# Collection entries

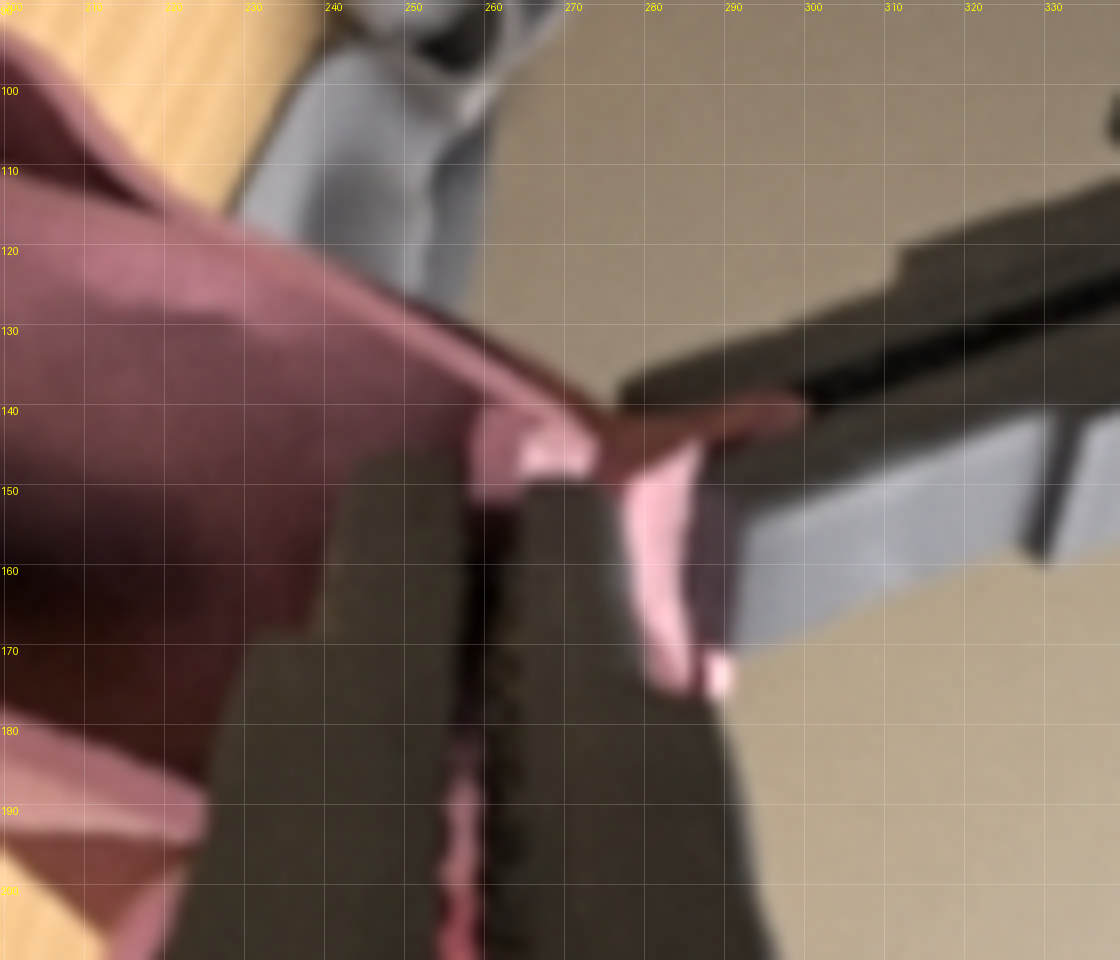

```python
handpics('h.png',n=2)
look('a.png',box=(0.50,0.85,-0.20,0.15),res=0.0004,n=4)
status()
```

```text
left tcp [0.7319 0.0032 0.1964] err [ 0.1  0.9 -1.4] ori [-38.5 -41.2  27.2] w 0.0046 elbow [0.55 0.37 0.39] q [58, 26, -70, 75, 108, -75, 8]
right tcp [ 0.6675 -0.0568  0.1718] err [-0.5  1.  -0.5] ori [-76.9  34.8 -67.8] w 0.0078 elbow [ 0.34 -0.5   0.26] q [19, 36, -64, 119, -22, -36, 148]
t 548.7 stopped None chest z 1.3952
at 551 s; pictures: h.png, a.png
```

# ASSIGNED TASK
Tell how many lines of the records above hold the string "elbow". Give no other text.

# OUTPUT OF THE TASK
2